We agree and conclude that the Appeal Division did not exceed its jurisdiction when it took into account public safety.



[8]      Subsection 70(5) is of no more assistance to the appellant. Its purpose is to accelerate the removal from Canada of persons, who in the opinion of the Minister constitute a danger to the public, by taking away their right of appeal. It cannot be seriously argued that the limitation of the right of appeal in these circumstances evidences a legislative intent to disregard public safety as a relevant consideration under other provisions of the Act. The only consequence which flows from the fact that such an opinion was not issued in this case is that the appellant retained his right of appeal.
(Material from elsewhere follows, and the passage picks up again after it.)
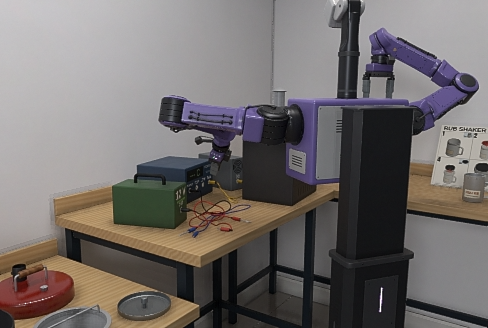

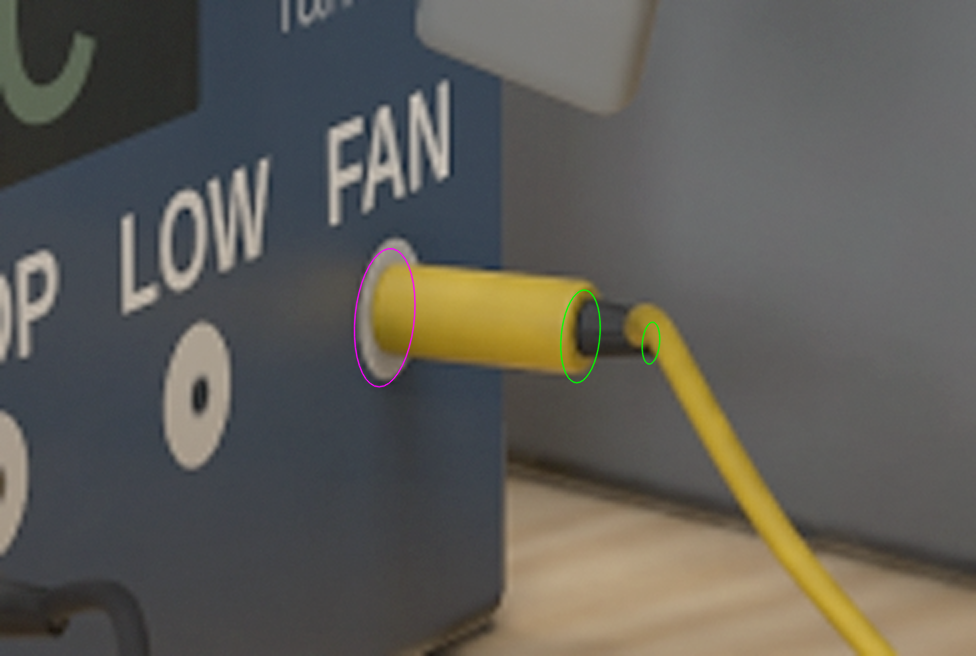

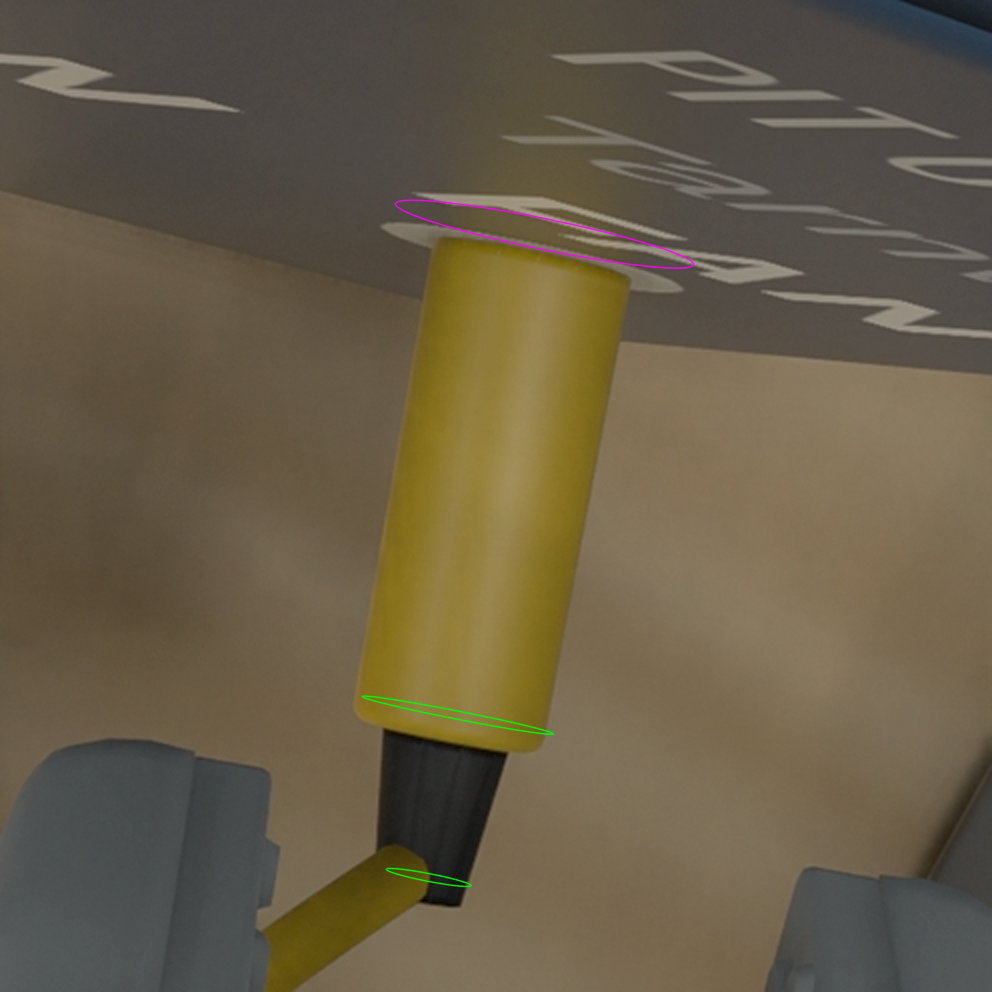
[9]      Finally, the appellant goes beyond the certified question and argues that the Appeal Division misconstrued the evidence before it regarding the appellant's risk of re-offending. He submits that Sharlow J. erred in not so finding.

[10]      We disagree. It is apparent from the decision of the Appeal Division that it considered all the factors connected with the rehabilitation of the appellant both favourable and unfavourable. While the appellant disagrees with the conclusion reached by the Appeal Division, he has been unable to show that this conclusion is unreasonable let alone patently unreasonable.

[11]      The certified question will therefore be answered in the negative and the appeal will be dismissed. As no costs were sought, none will be awarded.

                                     "Marc Noël"


J.A.

__________________

1Reported: Nagularajah v. Canada (Minister of Citizenship and Immigration) (1999) 171 F.T.R. 125.